By now, everyone’s heard of the acronymic suite of chemicals, PFAS. Long-term exposure to these per- and polyfluoroalkyl substances, often called “forever chemicals,” can lead to a variety of human health impacts. In April, news headlines stated that 23 Minnesota drinking water systems were found to exceed the limits set by the Environmental Protection Agency.
But in addition to water systems, PFAS are also lurking in food sources. PFAS in packaging materials can also find their way into our food supply.
The health implications are bad enough, but that also means food waste can continue to spread the PFAS problem. And it’s a growing problem because food waste is increasing. The amount of food wasted each year is projected to rise by a third by 2030, according to Boston Consulting Group.
But the opportunity in that waste – aside from the nutrients not getting into human bellies – is turning it into an energy source via anaerobic digestion. Among conventional food waste treatments, anaerobic digestion yields the highest primary energy production while maintaining net-negative emissions of greenhouse gasses. Additionally, the residual digested solids are rich in nutrients, representing a potential source of sustainable fertilizer.
However, PFAS present in food waste do not degrade during anaerobic digestion. This represents a potential roadblock, as application of PFAS-contaminated fertilizers to soils could spread the chemicals to the environment.

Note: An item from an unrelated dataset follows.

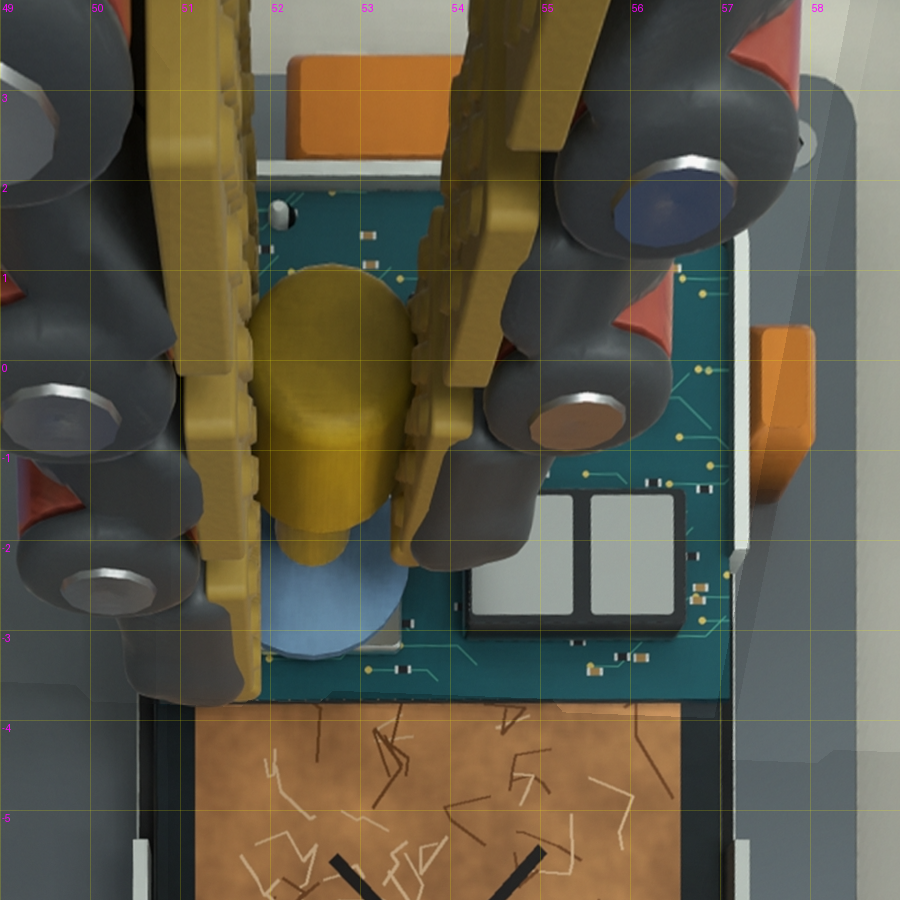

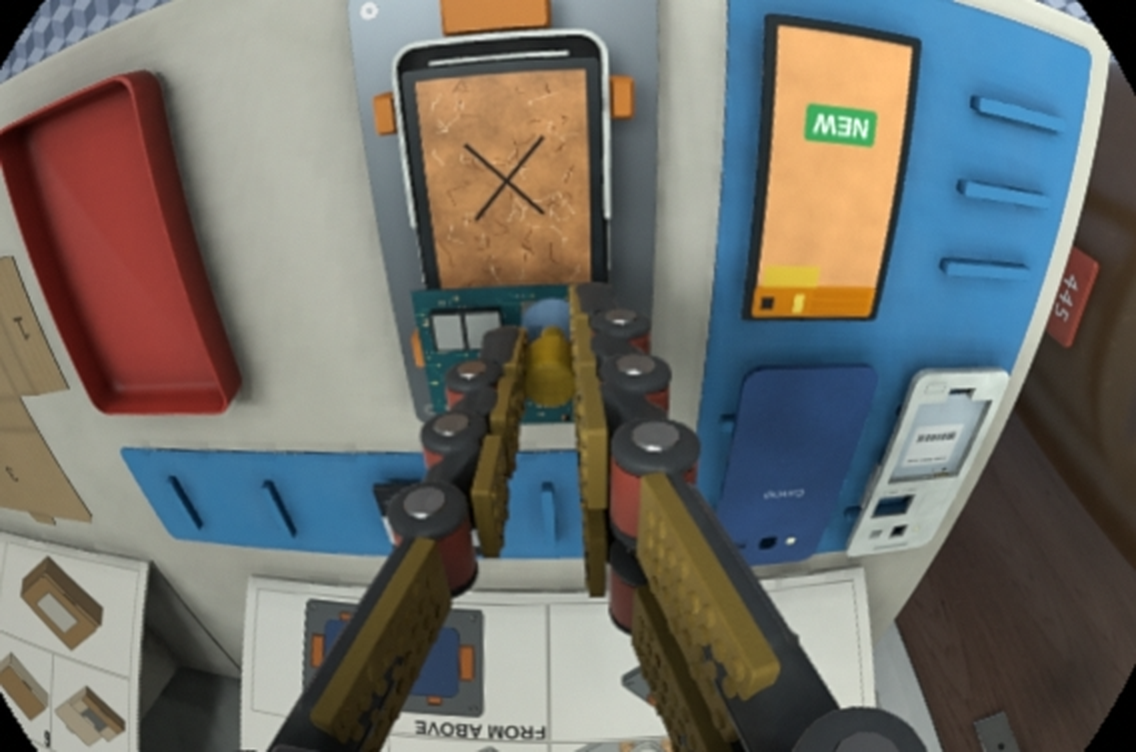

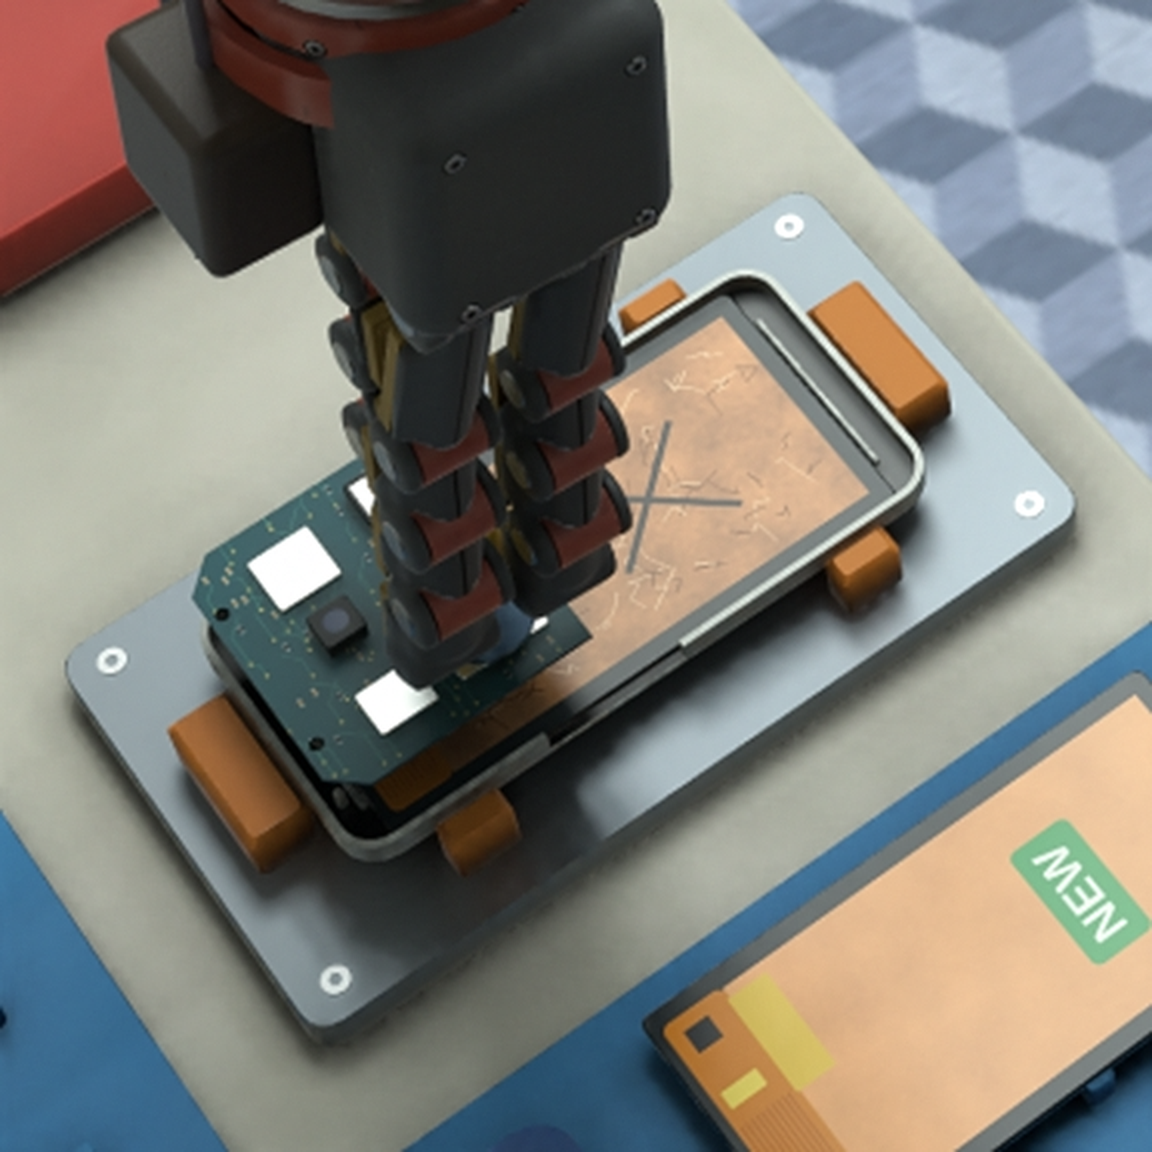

One potential solution is to follow anaerobic digestion with a thermal treatment process, such as hydrothermal liquefaction or pyrolysis. Previous studies have shown these technologies may be effective for degrading PFAS.
And this is the research driving the passion of postdoctoral associate Neda Amanat. She came to NRRI to develop an innovative approach to reuse resources and remediate PFAS in food waste using thermal treatment.
"My goal is to understand the effectiveness of a novel food waste treatment train approach,” said Amanat. “We’re including anaerobic digestion followed by thermal treatment to generate renewable biogas as well as nutrient-rich soil amendments that have been remediated for PFAS.”
She believes that the substantial concerns surrounding PFAS contamination make this project important globally.
Global Student
Amanat began her college career in chemical engineering at Shiraz University in Iran, then moved to Italy to continue her studies. She began her postdoctoral research at Sapienza University in Rome before coming to Minnesota and NRRI in January 2023.
She’s intrigued by the challenge of navigating research that is poorly represented in existing literature.
“But that’s also what makes the work interesting and rewarding,” said Amanat. “I enjoy contributing to a deeper understanding of overlooked or emerging topics and shedding light on areas that warrant further exploration.”
Her research is funded by the University of Minnesota MnDRIVE program – Minnesota's Discovery, Research, and InnoVation Economy – through the Research and Innovation Office. The project wraps up this year.
Collaborations
Expertise within NRRI and the University’s research enterprise have greatly informed Amanat’s research. NRRI’s Eric Singsaas and Brian Barry in the Materials and Bioeconomy group are providing technical input regarding the thermal treatment technologies. And, NRRI Mechanical Engineer, Kory Jenkins, provides essential expertise in technical and safety manufacturing techniques.
On the Twin Cities campus, a collaboration with the College of Food, Agricultural and Natural Resource Sciences is providing expertise from the Department of Bioproducts and Biosystems Engineering.
“Professor Bo Hu provides technical assistance regarding the reutilization of food waste through anaerobic digestion,” said Amanat.
Off Hours
When she’s not socializing with friends, or enjoying nature on hikes, Amanat loves to travel.
“I love to learn about new cultures and meet new people,” she said. “Right now I’m planning a trip to California.”